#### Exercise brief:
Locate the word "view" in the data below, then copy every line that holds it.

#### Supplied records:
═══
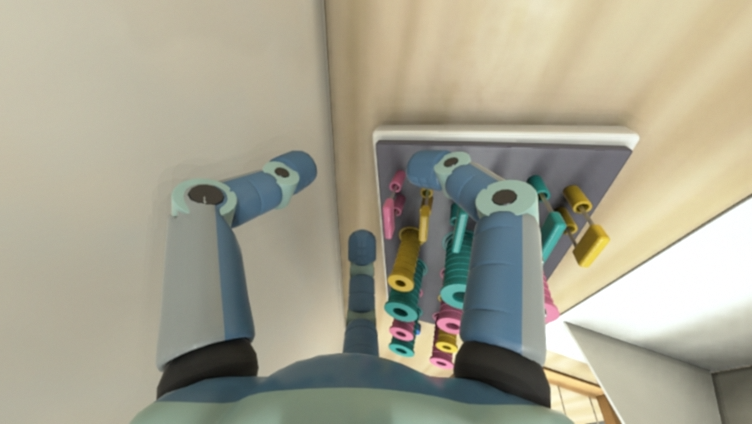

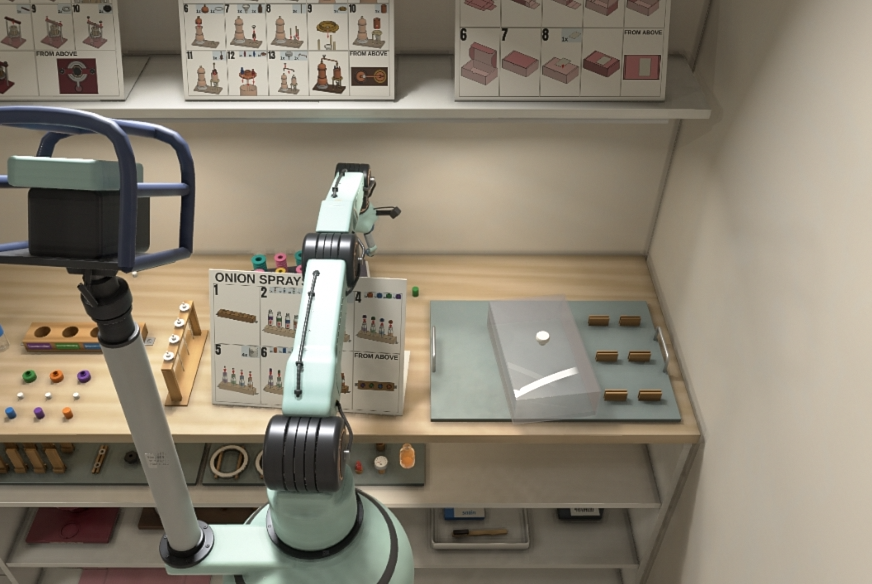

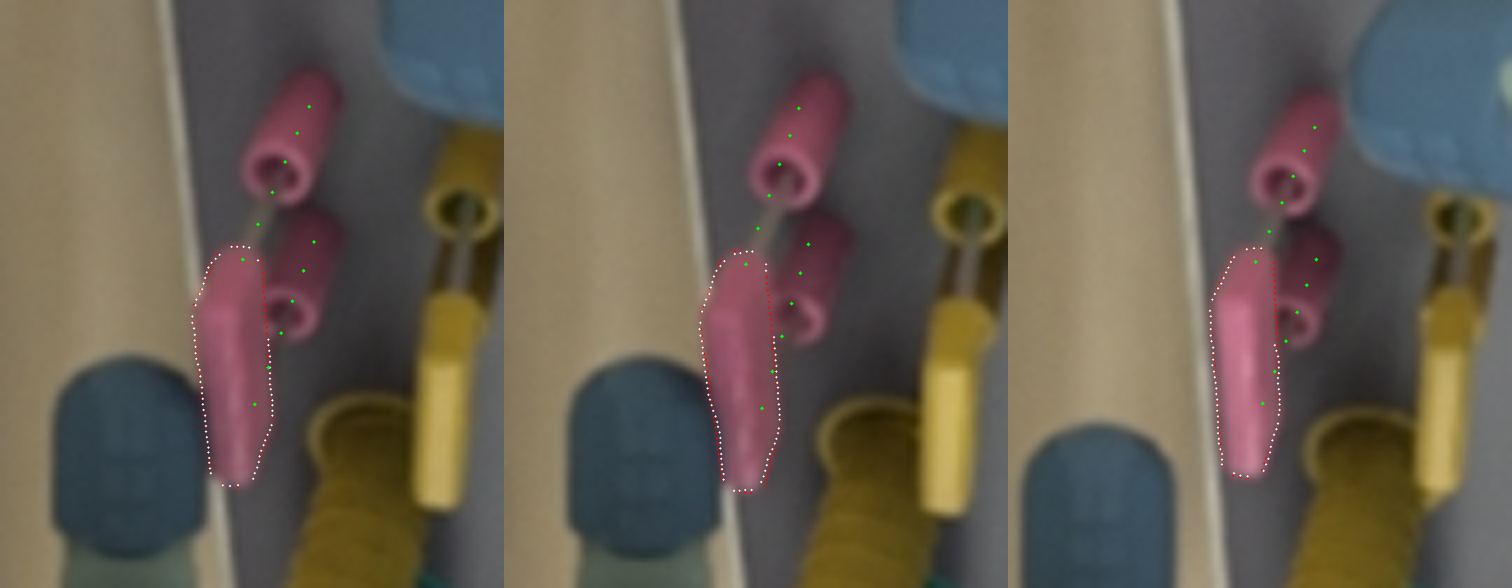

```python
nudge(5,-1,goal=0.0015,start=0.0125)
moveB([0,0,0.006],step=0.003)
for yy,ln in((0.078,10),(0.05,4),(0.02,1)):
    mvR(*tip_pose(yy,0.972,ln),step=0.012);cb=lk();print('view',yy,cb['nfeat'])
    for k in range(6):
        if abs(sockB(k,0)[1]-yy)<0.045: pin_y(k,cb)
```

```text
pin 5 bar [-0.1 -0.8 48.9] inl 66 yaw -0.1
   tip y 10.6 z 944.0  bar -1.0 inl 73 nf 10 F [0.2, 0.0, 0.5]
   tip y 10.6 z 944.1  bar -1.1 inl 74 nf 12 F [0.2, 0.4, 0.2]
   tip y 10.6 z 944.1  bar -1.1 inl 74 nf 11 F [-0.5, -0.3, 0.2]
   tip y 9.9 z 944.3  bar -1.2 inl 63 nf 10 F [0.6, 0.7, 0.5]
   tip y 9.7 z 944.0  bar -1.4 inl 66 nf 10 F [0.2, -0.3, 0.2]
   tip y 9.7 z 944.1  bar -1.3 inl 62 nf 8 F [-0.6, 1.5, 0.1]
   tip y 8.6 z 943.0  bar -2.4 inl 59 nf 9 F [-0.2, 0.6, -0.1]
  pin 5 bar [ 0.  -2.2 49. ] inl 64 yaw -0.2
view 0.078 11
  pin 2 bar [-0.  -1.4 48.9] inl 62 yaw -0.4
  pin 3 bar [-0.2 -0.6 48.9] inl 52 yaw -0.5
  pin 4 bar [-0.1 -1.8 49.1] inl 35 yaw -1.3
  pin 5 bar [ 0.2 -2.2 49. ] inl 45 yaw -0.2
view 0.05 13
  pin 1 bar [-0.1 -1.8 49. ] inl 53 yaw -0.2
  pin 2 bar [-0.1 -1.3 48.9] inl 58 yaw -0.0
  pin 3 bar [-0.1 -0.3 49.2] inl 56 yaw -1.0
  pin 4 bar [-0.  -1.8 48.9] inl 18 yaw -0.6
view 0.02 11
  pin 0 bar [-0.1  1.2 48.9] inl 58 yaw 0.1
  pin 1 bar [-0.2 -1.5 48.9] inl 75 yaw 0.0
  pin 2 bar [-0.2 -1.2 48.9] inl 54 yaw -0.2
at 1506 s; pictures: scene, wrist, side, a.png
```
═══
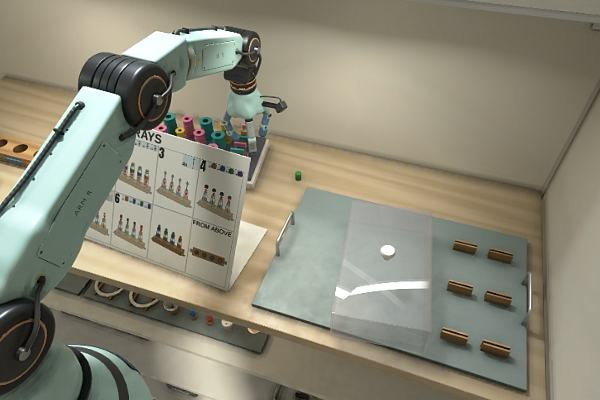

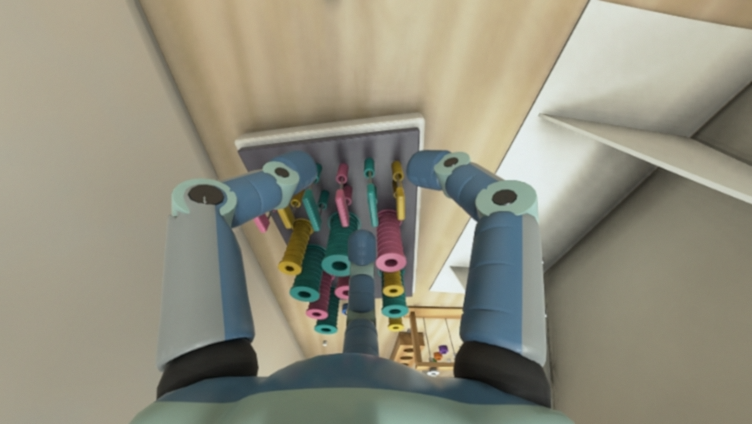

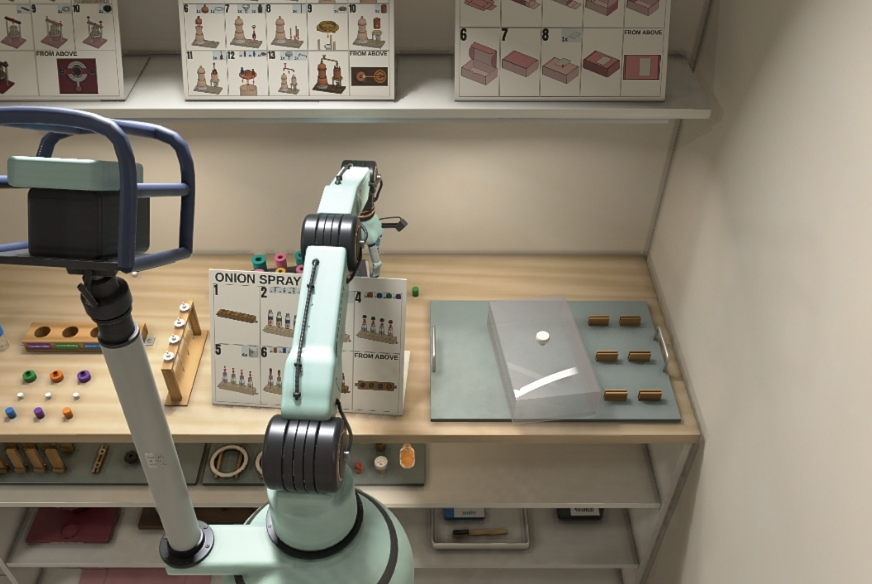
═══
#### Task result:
    mvR(*tip_pose(yy,0.972,ln),step=0.012);cb=lk();print('view',yy,cb['nfeat'])
view 0.078 11
view 0.05 13
view 0.02 11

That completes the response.